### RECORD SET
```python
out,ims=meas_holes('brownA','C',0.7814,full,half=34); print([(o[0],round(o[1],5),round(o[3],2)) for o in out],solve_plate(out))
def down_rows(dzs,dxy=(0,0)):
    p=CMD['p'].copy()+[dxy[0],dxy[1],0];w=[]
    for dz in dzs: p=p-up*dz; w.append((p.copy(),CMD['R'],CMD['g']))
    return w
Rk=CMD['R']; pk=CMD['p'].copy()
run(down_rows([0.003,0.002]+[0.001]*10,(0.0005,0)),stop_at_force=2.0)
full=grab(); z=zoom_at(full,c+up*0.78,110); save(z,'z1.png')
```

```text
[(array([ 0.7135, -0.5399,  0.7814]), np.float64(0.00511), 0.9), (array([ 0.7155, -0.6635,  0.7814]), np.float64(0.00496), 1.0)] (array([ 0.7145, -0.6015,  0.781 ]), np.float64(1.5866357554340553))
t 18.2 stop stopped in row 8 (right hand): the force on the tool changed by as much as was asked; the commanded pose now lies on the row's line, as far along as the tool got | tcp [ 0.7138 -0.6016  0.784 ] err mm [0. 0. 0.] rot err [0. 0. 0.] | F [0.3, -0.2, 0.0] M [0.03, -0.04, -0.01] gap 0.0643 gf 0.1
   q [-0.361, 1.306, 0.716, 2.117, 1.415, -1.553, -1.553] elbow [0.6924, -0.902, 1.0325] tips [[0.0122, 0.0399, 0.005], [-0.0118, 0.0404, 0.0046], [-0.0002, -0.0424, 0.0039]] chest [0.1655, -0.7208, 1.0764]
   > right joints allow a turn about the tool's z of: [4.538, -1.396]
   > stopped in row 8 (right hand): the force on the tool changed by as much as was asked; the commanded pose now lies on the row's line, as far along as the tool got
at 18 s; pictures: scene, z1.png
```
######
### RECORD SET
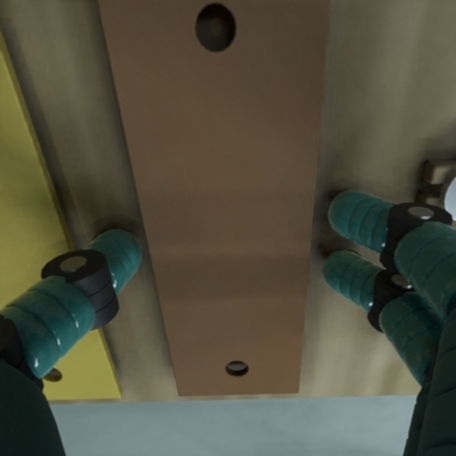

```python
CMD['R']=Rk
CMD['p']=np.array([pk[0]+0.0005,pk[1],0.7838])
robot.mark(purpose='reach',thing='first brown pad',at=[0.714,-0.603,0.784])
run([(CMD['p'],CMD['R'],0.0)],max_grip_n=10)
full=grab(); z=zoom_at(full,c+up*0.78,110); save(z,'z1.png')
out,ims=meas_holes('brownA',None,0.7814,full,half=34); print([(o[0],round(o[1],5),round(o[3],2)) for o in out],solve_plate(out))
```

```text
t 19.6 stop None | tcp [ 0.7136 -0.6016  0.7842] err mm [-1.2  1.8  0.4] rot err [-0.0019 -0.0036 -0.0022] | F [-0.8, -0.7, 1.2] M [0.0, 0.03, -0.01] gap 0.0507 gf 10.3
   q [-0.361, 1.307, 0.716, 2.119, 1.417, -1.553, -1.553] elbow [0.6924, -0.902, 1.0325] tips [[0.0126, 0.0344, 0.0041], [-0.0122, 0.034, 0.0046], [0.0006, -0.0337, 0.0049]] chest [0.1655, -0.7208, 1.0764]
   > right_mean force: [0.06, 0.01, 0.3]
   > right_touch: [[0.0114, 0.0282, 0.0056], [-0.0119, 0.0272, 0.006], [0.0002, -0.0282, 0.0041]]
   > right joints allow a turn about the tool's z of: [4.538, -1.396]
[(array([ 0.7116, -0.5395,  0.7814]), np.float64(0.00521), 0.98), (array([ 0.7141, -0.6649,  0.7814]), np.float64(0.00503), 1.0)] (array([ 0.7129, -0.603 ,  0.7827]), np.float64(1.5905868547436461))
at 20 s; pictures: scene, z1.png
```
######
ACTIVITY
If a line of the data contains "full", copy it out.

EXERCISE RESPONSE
out,ims=meas_holes('brownA','C',0.7814,full,half=34); print([(o[0],round(o[1],5),round(o[3],2)) for o in out],solve_plate(out))
full=grab(); z=zoom_at(full,c+up*0.78,110); save(z,'z1.png')
full=grab(); z=zoom_at(full,c+up*0.78,110); save(z,'z1.png')
out,ims=meas_holes('brownA',None,0.7814,full,half=34); print([(o[0],round(o[1],5),round(o[3],2)) for o in out],solve_plate(out))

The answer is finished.